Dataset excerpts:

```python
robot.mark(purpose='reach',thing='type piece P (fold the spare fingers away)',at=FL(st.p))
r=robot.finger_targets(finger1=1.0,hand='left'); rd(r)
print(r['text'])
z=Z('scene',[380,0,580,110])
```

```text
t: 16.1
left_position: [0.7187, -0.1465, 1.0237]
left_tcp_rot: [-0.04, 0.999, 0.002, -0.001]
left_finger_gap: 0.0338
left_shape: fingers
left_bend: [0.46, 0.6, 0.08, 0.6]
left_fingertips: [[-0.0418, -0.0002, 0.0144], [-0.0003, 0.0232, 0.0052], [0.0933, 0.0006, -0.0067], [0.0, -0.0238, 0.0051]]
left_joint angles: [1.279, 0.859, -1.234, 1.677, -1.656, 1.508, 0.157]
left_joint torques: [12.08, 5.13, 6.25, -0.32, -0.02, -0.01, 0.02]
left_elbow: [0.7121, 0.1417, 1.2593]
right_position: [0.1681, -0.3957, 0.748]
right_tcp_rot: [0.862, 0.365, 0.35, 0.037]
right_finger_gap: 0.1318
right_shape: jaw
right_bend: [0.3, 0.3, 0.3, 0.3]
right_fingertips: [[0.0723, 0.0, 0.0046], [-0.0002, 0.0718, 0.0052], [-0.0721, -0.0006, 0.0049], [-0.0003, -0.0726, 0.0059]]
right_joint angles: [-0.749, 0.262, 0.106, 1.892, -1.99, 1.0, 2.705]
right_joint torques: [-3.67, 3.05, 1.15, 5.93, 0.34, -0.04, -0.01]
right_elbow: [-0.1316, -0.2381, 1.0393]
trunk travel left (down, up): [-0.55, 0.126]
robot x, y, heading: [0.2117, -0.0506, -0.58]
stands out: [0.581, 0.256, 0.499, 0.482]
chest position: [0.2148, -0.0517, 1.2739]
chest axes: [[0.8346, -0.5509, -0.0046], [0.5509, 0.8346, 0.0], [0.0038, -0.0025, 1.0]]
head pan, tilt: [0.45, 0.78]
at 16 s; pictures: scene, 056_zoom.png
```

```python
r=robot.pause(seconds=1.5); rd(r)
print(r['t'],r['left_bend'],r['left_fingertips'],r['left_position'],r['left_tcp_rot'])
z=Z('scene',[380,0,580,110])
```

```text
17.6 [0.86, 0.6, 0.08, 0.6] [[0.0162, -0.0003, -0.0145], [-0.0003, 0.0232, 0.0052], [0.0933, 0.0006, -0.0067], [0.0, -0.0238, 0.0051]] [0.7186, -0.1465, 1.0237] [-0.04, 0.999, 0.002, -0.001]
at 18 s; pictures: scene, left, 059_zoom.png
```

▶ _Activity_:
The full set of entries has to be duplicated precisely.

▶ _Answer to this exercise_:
```python
robot.mark(purpose='reach',thing='type piece P (fold the spare fingers away)',at=FL(st.p))
r=robot.finger_targets(finger1=1.0,hand='left'); rd(r)
print(r['text'])
z=Z('scene',[380,0,580,110])
```

```text
t: 16.1
left_position: [0.7187, -0.1465, 1.0237]
left_tcp_rot: [-0.04, 0.999, 0.002, -0.001]
left_finger_gap: 0.0338
left_shape: fingers
left_bend: [0.46, 0.6, 0.08, 0.6]
left_fingertips: [[-0.0418, -0.0002, 0.0144], [-0.0003, 0.0232, 0.0052], [0.0933, 0.0006, -0.0067], [0.0, -0.0238, 0.0051]]
left_joint angles: [1.279, 0.859, -1.234, 1.677, -1.656, 1.508, 0.157]
left_joint torques: [12.08, 5.13, 6.25, -0.32, -0.02, -0.01, 0.02]
left_elbow: [0.7121, 0.1417, 1.2593]
right_position: [0.1681, -0.3957, 0.748]
right_tcp_rot: [0.862, 0.365, 0.35, 0.037]
right_finger_gap: 0.1318
right_shape: jaw
right_bend: [0.3, 0.3, 0.3, 0.3]
right_fingertips: [[0.0723, 0.0, 0.0046], [-0.0002, 0.0718, 0.0052], [-0.0721, -0.0006, 0.0049], [-0.0003, -0.0726, 0.0059]]
right_joint angles: [-0.749, 0.262, 0.106, 1.892, -1.99, 1.0, 2.705]
right_joint torques: [-3.67, 3.05, 1.15, 5.93, 0.34, -0.04, -0.01]
right_elbow: [-0.1316, -0.2381, 1.0393]
trunk travel left (down, up): [-0.55, 0.126]
robot x, y, heading: [0.2117, -0.0506, -0.58]
stands out: [0.581, 0.256, 0.499, 0.482]
chest position: [0.2148, -0.0517, 1.2739]
chest axes: [[0.8346, -0.5509, -0.0046], [0.5509, 0.8346, 0.0], [0.0038, -0.0025, 1.0]]
head pan, tilt: [0.45, 0.78]
at 16 s; pictures: scene, 056_zoom.png
```

```python
r=robot.pause(seconds=1.5); rd(r)
print(r['t'],r['left_bend'],r['left_fingertips'],r['left_position'],r['left_tcp_rot'])
z=Z('scene',[380,0,580,110])
```

```text
17.6 [0.86, 0.6, 0.08, 0.6] [[0.0162, -0.0003, -0.0145], [-0.0003, 0.0232, 0.0052], [0.0933, 0.0006, -0.0067], [0.0, -0.0238, 0.0051]] [0.7186, -0.1465, 1.0237] [-0.04, 0.999, 0.002, -0.001]
at 18 s; pictures: scene, left, 059_zoom.png
```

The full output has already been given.